Protes atas penggunaan pemain tidak sah di Divisi I yang diletupkan kubu Persibo Bojonegoro dituntaskan komisi disiplin (komdis) PSSI. Tak ada sanksi keras yang dijatuhkan oleh badan judisial PSSI itu terhadap beberapa pihak yang terkait dengan kasus tersebut.
Ketua Komdis Hinca Panjaitan mengungkapkan, pihaknya hanya memberikan sanksi berupa teguran terhadap dua klub yang terlibat dalam transaksi Rufus Armah Salue asal Liberia, yaitu Persid Jember dan PS Mojokerto Putra (MP). Satu pihak lainnya adalah agen yang mengatur kepindahan Rufus yakni agen Eddi Syahputra yang berbendera Ligina Sportindo.
“Ketiganya kami berikan teguran keras yang berisi peringatan, sesuai Pasal 64 Kode Disiplin PSSI. Ini karena kelalaian yang telah diperbuat masing-masing pihak untuk masalah tersebut,” ujar Hinca.

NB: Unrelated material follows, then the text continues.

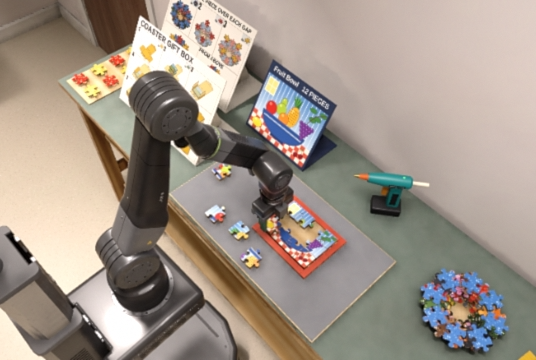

Menurut Hinca, meski sanksi hanya bersifat peringatan, hal itu hendaknya menjadi perhatian serius bagi ketiga pihak tersebut. Selain itu, sanksi teguran terhadap Eddi, tambah Hinca, merupakan kali pertama terhadap agen.
” Ini membuktikan penegakan disiplin juga berlaku pada semua komponen, termasuk agen pemain,” tambahnya.

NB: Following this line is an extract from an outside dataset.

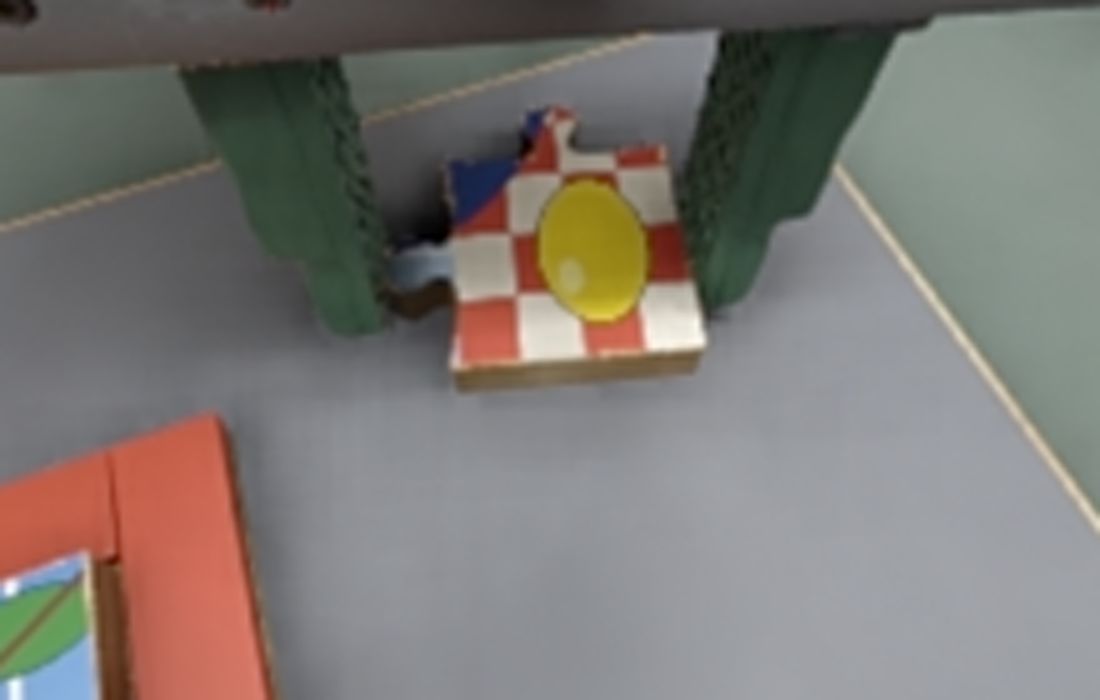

Lebih lanjut Hinca menerangkan, kasus ini bermula dari lambatnya Persid mengurus kepindahan Rufus dari MP. Sementara, MP sendiri juga menghambat proses kepindahan tersebut. Hal tersebut memicu kubu Persibo melayangkan protes dan mendengungkan kabar Persid menggunakan pemain tidak sah.